El frío neoclásico del setecientos francés de la fachada del palacio nos rescata de la embriaguez colorista del jardín y del bosque y nos devuelven al orden civil del absolutismo grato a Felipe de Anjou. ¿Habremos soñado este despliegue abrumador de los árboles encendidos? ¿Fue todo imagen fugaz, instante intemporal, paraíso de los sentidos, sinfonía que se despide del verano hedonístico, lúdico y, en último término, aburrido?

¿Qué son las plantas, los seres vivos del mundo vegetal? ¿Cuál es su estructura última, su identidad específica, su papel en el universo? ¿Sienten? ¿Reaccionan? ¿Emiten ocultos mensajes? En el actual desarrollo de la biogenética vegetal se ha llegado a conocer aspectos, antaño impensables, que se han acercado a los problemas básicos de la estructura de esa pieza esencial de la biosfera terrenal que se llama Botánica. Pero, como ocurre con frecuencia, el largo brazo de la intuición poética ha ido mucho más allá. En su visita a España en los años 1912-1913,-Rainer Maria Rilke tuvo sus experiencias parapsicológicas, que tradujo después en ensueños literarios. Precisamente en Toledo y en sus alrededores fechaba algunas de las cartas de su epistolario español. Los árboles eran en sus Erleboisse, protagonistas de sus estados de ánimo. "A través de todas las criaturas", escribe, "hay un espacio único: el espacio interior del mundo. Dentro de mí siento crecer el árbol que contemplo". En otra aventura psíquica semejante se quedó apoyado en un tronco arbóreo sintiendo", dice, "las vibraciones que emitía" hasta llegar a situarle a él "al otro lado de la naturaleza". De uno de sus poemas del viaje hispánico son estas estrofas, que podrían aplicarse literalmente a los bosques del jardín otoñal de Aranjuez: "Os contemplo infinitamente asombrado / dichosos en vuestra actitud. / En vuestro efímero ornato / sois portadores de un sentido eterno".

Ebrio del color circundante, sumergido en la floresta de la isla de Aranjuez, aislado del entorno ruidoso del tráfico de las grandes rutas, puede, en efecto, el espíritu del hombre bajar al fondo de sí mismo. Quizá sea cierto que esa vivencia logre percibir en esos instantes con claridad el valor de lo universal, es decir, de lo que tiene rango de generalidad en el ámbito del pensamiento.
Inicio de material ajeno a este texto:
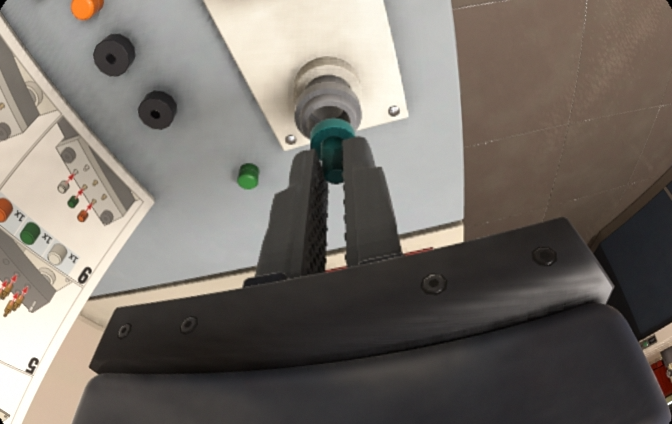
Los árboles sufren el otoño con el fulgor de la belleza tardía en una apoteosis de matices y de sabias combinaciones del espectro divisivo de la luz. Habrá quien piense que sus llamaradas postreras pueden cotejarse con el proceso de la decadencia de la vida humana. Pero la diferencia es grande. El árbol resucita en cada primavera. Mientras que el hombre sólo disfruta de un otoño. Y como canta el coro final de Fausto: "Todo lo efímero es sólo un símbolo. La perfección y la revelación de lo inefable vienen después".